Según explicó, en la mayoría de los casos son las propias estructuras las que “avisan” que algo está sucediendo, por ejemplo, pandeos o cuarteaduras y es a partir de ahí que se debe intervenir.

“Aquí hay dos situaciones: si no avisó la estructura, es decir, si no se pandeó, si no se rajó, si no hay fisuras en el cemento o flechamientos en el acero (…) y de pronto se cae es que no es un asunto de mantenimiento, sino un asunto de diseño, supervisión y construcción.”, dijo Gaviño, actualmente diputado local.

“Ahora, si se cae después de que se está cuarteada la estructura, que está avisando, es un elemento también del predictivo y había que apuntalar”.

Después del sismo del 19 de septiembre de 2017, recordó, recibió el aviso de problemas con dos estructuras de la Línea 12: una columna a la que le faltaba acero y presentaba cuarteaduras graves, y que había una flecha en las curvas 10 y 11 por lo que se procedió a apuntalar y cerrar el servicio en tanto se intervino la estructura. 

“Si DNV dice que hubo falta de mantenimiento tienen que demostrar -no con fotografías de Google-, no, tienes que decir cuántos grados, si era previsible, si era visible… todo esto lo debes decir para decir (sic) que hubo falta de mantenimiento”, subrayó. 

El 4 de mayo de 2021, horas después del colapso del viaducto elevado de la Línea 12, la entonces directora del Metro, Florencia Serranía, informó que la última revisión que se le había hecho a la línea había sido en enero y que no se había detectado ninguna anomalía.

“La última revisión de la infraestructura de la línea y –como les informé– fue en enero 20, recibimos la información del monitoreo de todo el viaducto elevado de la Línea 12, y no mostró ninguna anomalía en ese momento; en junio del 2020, después del sismo, se hizo una revisión protocolaria después de sismos en la Línea 12 y el resto de los viaductos elevados del Metro, que se encuentran en varias líneas”, dijo aquella ocasión.

Sin embargo, vecinos de la zona ya habían denunciado las condiciones en las que se encontraba específicamente el tramo colapsado. 

Gaviño dijo mantenerse al pendiente de la publicación íntegra del reporte de DNV en el que señala a la falta de mantenimiento como un factor que influyó en el colapso de un tramo del viaducto elevado, sin embargo, afirmó que mientras él estuvo al frente de la dirección del Metro de la Ciudad entre julio de 2015 y mayo de 2018 sí se dieron en tiempo y forma todos los servicios de mantenimiento que la línea dorada requería. 

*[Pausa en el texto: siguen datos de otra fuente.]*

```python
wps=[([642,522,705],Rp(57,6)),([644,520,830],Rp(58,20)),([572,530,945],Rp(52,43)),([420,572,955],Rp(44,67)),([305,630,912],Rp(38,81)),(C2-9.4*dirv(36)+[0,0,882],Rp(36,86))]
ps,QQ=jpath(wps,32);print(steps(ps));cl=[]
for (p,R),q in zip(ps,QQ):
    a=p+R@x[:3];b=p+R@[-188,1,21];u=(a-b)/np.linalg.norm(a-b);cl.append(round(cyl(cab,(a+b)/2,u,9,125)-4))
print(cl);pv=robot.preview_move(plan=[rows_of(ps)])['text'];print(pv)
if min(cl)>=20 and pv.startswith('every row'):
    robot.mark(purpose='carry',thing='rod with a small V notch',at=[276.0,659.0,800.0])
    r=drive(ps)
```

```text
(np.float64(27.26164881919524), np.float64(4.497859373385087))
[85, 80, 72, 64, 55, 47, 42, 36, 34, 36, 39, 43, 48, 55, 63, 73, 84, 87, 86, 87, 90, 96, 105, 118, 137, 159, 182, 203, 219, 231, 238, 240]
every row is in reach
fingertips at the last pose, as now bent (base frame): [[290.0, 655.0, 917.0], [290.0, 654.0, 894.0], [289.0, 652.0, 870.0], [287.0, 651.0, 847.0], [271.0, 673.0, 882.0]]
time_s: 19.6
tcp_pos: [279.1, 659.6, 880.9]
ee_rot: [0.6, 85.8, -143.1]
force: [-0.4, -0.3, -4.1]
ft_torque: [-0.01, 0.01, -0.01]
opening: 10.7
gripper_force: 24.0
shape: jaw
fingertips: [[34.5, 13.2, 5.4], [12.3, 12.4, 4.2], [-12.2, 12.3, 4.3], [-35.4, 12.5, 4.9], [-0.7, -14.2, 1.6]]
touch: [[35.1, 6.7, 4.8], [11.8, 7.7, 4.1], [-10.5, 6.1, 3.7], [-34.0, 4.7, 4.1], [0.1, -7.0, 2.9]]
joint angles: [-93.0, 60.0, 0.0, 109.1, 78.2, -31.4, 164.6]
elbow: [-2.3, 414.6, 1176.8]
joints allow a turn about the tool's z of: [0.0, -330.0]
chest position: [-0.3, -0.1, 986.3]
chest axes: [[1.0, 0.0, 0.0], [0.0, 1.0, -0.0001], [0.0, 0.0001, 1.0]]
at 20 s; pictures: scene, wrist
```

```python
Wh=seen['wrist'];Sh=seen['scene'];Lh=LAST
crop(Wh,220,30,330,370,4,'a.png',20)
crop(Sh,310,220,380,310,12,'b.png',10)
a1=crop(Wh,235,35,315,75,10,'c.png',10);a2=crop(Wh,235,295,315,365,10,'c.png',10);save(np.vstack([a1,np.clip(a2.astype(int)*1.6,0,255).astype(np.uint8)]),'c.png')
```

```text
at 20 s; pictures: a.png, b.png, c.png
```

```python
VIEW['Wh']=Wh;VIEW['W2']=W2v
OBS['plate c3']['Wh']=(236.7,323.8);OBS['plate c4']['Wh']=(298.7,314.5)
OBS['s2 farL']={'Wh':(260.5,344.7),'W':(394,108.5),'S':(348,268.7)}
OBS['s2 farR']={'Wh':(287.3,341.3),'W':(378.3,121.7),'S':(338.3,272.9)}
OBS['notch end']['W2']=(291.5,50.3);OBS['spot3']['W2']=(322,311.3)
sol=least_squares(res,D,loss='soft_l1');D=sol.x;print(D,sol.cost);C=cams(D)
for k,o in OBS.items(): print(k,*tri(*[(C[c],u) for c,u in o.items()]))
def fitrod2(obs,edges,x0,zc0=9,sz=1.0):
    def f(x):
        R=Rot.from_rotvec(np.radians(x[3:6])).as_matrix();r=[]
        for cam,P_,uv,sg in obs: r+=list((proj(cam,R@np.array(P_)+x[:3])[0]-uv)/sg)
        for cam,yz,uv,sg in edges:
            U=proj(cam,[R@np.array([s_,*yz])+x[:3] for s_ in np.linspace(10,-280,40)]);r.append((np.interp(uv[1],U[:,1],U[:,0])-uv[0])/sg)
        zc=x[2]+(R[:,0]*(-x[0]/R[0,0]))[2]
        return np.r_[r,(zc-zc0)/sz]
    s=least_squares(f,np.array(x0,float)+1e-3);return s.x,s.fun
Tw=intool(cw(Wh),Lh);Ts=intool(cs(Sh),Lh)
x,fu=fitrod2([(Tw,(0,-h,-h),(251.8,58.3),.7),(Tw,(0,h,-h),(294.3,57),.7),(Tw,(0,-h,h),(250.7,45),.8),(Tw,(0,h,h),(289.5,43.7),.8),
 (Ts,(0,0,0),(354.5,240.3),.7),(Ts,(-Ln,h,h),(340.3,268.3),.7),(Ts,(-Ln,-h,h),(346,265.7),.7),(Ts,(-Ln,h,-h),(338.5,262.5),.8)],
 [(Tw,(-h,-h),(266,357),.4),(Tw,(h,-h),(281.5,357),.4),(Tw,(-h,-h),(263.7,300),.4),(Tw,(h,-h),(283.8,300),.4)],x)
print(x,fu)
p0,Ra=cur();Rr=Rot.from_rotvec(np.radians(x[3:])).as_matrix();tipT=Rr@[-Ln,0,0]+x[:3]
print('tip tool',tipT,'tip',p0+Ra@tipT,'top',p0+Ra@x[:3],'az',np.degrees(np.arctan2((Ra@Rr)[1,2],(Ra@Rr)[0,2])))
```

“Nosotros suspendimos dos o tres veces (el servicio de la Línea 12) porque había la sospecha de que podía haber una falla estructural. Se detenía, se revisaba, se apuntalaba y seguía cuando ya teníamos la seguridad, pero nunca supimos que había problemas de diseño, problemas de construcción y de supervisión, eso nunca lo supimos”, sostuvo el ex director del Metro.

“El mantenimiento pudo haber fallado, pero no es determinante para que se haya caído”, concluyó.